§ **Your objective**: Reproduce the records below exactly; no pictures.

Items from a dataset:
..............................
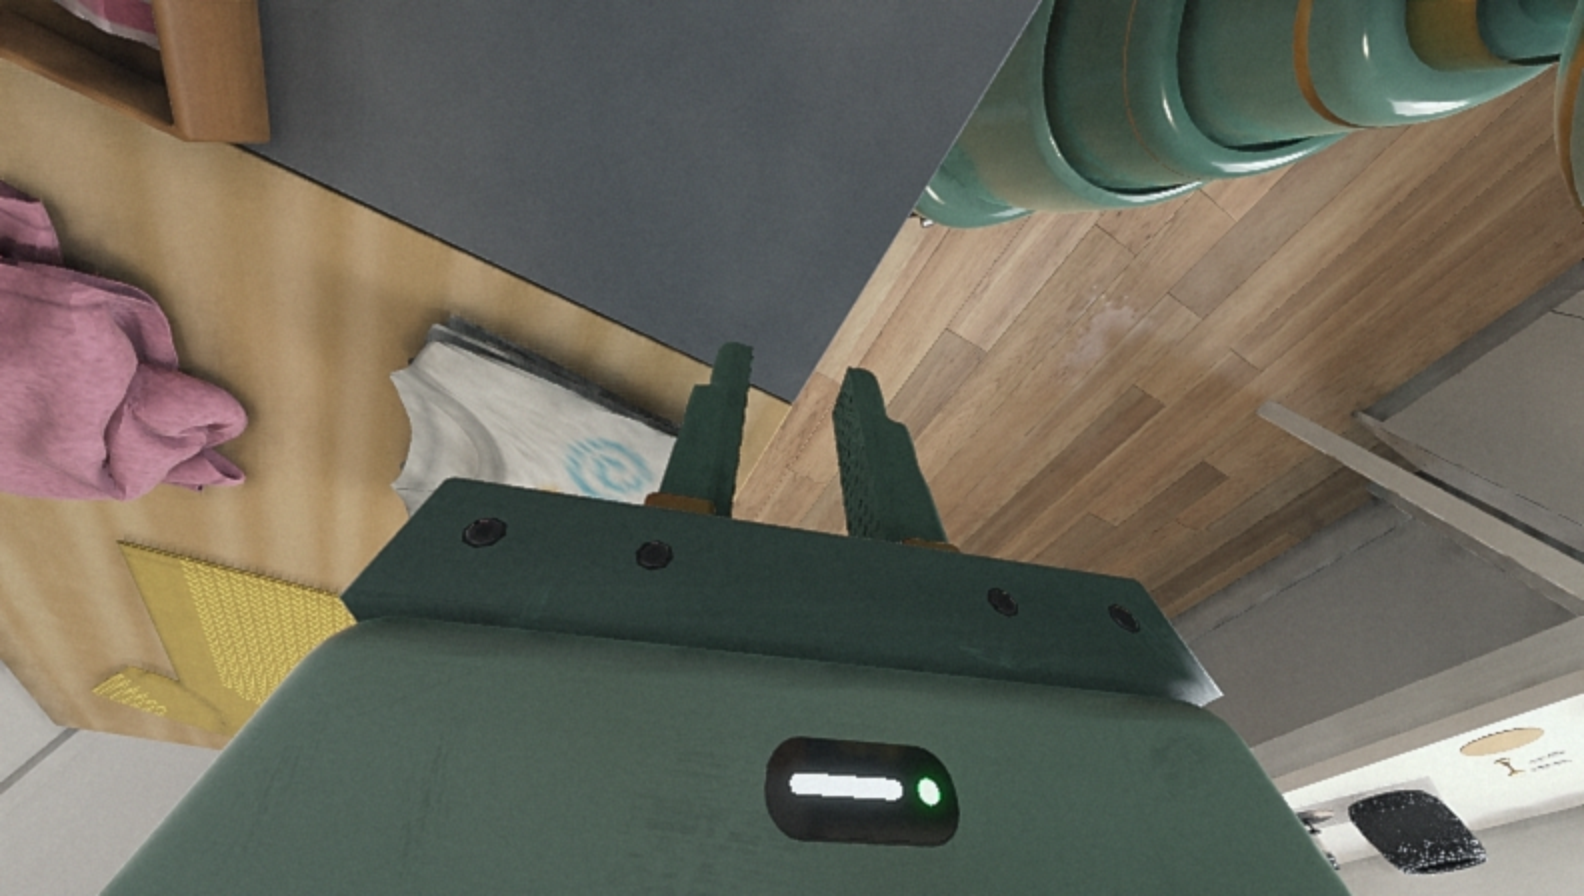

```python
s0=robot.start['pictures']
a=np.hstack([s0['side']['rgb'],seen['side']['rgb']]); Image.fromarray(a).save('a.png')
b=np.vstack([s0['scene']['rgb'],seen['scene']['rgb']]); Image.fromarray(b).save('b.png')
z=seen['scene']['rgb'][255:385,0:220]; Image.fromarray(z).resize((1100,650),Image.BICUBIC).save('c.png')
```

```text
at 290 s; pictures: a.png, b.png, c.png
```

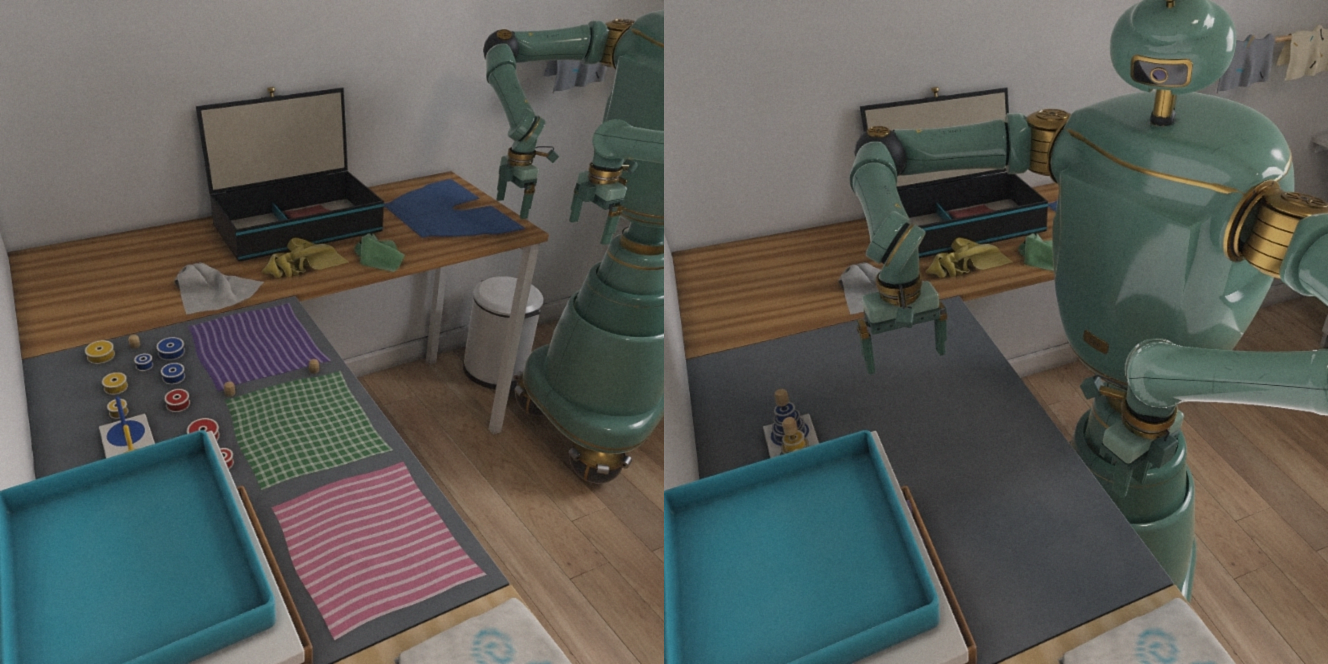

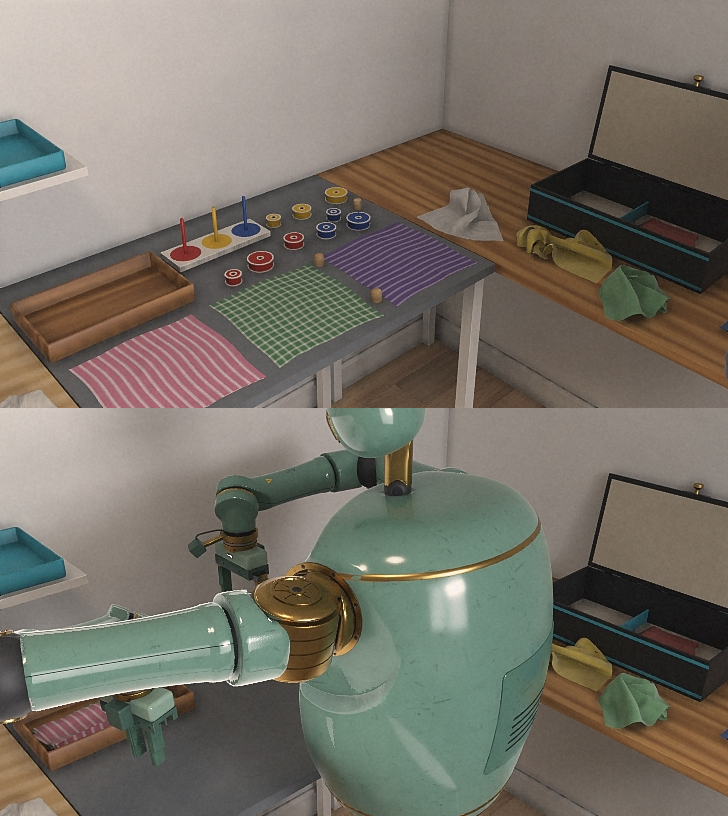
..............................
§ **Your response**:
```python
s0=robot.start['pictures']
a=np.hstack([s0['side']['rgb'],seen['side']['rgb']]); Image.fromarray(a).save('a.png')
b=np.vstack([s0['scene']['rgb'],seen['scene']['rgb']]); Image.fromarray(b).save('b.png')
z=seen['scene']['rgb'][255:385,0:220]; Image.fromarray(z).resize((1100,650),Image.BICUBIC).save('c.png')
```

```text
at 290 s; pictures: a.png, b.png, c.png
```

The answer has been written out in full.